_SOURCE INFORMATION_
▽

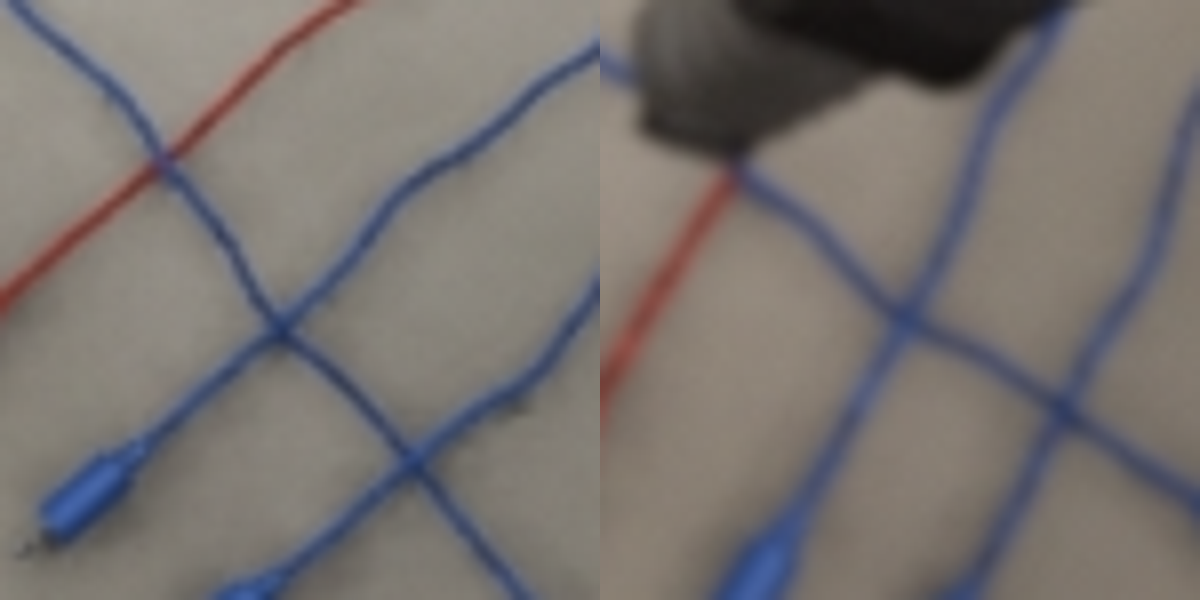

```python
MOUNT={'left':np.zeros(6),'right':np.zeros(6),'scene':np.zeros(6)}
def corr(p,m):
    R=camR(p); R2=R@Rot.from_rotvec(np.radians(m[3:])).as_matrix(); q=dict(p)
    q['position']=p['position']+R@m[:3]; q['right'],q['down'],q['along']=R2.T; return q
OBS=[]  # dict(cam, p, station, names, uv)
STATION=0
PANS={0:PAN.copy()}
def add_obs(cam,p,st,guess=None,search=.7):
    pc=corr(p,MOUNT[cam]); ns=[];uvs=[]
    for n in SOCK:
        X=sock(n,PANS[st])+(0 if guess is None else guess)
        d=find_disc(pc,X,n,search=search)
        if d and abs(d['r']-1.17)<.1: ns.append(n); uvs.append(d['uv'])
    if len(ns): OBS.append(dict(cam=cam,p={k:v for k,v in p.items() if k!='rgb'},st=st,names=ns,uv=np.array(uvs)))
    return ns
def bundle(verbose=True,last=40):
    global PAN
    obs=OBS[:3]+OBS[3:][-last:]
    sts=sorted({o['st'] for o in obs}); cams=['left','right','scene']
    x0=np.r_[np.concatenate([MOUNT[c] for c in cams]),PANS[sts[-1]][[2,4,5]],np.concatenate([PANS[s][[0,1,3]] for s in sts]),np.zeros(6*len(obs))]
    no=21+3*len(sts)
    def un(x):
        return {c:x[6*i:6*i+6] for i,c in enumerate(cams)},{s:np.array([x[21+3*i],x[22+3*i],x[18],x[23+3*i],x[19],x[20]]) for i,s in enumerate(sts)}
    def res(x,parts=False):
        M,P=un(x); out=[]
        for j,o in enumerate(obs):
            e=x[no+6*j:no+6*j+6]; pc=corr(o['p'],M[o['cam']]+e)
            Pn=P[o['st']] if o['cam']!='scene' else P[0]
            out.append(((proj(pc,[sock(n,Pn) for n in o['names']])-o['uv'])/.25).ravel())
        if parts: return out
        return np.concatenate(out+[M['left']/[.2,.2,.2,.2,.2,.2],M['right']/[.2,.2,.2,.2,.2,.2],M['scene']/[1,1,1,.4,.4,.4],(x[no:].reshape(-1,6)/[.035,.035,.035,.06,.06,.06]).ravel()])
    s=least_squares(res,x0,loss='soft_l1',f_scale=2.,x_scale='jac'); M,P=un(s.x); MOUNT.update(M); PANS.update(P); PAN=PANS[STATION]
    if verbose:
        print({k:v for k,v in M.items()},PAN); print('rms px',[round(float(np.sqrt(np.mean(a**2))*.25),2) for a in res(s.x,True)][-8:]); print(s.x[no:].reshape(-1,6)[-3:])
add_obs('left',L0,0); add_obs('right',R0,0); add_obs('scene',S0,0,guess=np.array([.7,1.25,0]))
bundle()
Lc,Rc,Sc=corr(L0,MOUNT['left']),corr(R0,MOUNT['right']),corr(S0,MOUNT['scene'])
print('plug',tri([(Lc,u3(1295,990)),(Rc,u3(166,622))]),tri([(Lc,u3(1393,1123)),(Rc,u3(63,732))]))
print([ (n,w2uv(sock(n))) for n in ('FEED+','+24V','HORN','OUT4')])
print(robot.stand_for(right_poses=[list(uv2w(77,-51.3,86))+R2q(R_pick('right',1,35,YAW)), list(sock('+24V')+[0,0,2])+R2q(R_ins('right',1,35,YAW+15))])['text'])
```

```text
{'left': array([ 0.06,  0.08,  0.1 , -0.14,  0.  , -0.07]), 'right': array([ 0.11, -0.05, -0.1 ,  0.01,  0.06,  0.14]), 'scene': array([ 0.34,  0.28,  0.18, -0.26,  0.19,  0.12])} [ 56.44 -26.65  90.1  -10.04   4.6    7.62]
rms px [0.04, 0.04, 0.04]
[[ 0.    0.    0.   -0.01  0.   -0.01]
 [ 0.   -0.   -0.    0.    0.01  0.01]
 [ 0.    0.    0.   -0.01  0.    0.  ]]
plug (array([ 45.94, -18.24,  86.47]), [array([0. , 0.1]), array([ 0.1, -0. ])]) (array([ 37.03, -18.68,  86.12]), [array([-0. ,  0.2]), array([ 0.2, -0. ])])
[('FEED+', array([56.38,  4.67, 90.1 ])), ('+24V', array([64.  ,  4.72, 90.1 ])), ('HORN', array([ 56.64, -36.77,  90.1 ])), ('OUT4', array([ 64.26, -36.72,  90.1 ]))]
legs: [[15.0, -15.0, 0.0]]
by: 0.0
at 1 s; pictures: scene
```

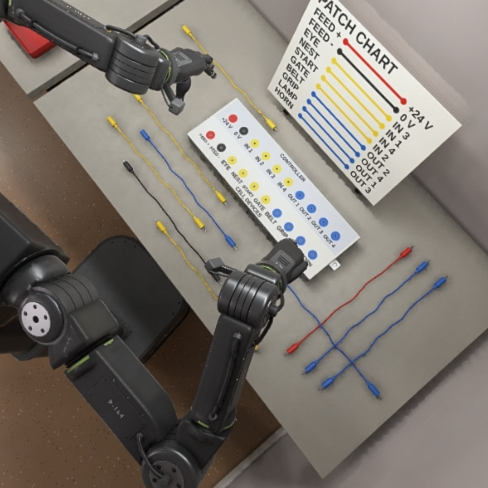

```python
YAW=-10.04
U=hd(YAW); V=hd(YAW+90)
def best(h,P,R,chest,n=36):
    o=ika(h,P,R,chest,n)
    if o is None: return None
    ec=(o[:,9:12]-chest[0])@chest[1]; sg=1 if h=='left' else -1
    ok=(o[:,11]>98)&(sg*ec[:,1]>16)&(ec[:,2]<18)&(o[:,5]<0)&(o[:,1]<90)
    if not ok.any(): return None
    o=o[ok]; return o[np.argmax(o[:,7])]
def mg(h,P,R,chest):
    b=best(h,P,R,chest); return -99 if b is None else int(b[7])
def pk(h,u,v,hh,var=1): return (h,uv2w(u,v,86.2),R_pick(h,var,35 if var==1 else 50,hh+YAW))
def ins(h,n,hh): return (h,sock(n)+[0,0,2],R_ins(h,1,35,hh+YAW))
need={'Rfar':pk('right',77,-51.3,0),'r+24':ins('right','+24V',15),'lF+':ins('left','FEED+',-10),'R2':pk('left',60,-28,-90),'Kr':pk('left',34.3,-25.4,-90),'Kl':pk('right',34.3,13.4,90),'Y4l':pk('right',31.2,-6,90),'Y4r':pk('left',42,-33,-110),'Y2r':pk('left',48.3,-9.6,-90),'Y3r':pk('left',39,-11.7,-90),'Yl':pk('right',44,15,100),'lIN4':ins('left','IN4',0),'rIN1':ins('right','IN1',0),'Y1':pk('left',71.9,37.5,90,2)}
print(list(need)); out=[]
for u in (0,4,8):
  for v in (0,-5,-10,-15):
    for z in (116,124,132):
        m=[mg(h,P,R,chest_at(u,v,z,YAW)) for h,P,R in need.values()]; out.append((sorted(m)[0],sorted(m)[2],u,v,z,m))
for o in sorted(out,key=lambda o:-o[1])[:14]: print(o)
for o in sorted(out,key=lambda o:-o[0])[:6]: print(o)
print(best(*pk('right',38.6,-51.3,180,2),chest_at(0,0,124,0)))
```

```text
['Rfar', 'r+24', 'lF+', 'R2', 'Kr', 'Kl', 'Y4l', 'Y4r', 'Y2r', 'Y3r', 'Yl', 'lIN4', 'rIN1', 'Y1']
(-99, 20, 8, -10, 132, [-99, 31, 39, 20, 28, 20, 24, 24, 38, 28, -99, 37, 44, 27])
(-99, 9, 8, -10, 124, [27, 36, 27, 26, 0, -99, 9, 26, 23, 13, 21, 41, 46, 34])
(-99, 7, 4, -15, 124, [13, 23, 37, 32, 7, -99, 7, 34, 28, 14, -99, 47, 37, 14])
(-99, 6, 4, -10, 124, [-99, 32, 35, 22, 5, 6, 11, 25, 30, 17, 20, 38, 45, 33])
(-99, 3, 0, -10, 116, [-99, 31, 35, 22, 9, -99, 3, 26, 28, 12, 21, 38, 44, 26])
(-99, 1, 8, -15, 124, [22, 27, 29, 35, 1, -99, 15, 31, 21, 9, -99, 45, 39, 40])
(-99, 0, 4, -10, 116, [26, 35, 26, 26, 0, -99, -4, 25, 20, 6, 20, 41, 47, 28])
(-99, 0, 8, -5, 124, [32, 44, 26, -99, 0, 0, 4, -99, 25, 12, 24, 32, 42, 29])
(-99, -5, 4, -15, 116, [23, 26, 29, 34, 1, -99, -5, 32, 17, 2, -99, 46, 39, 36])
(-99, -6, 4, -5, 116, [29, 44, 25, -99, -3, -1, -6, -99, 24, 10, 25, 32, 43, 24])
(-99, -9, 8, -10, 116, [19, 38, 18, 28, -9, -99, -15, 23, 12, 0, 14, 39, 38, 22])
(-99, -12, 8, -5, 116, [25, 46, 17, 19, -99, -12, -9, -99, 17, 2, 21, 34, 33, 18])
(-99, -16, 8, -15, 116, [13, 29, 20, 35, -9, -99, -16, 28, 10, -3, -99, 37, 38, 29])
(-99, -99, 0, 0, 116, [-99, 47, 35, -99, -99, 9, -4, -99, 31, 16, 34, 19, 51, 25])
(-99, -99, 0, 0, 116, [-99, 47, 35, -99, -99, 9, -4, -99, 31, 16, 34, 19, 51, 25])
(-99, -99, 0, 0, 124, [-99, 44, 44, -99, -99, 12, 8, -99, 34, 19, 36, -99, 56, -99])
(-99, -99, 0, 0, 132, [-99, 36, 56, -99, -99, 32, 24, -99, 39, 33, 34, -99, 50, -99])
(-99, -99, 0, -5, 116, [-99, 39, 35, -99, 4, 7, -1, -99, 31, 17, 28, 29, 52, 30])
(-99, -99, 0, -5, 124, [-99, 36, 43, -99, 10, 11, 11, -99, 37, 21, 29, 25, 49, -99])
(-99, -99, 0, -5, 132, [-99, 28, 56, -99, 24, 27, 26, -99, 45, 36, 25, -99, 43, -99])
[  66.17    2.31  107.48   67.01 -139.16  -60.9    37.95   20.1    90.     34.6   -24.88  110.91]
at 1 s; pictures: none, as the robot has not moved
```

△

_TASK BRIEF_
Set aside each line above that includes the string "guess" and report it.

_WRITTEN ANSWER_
def add_obs(cam,p,st,guess=None,search=.7):
        X=sock(n,PANS[st])+(0 if guess is None else guess)
add_obs('left',L0,0); add_obs('right',R0,0); add_obs('scene',S0,0,guess=np.array([.7,1.25,0]))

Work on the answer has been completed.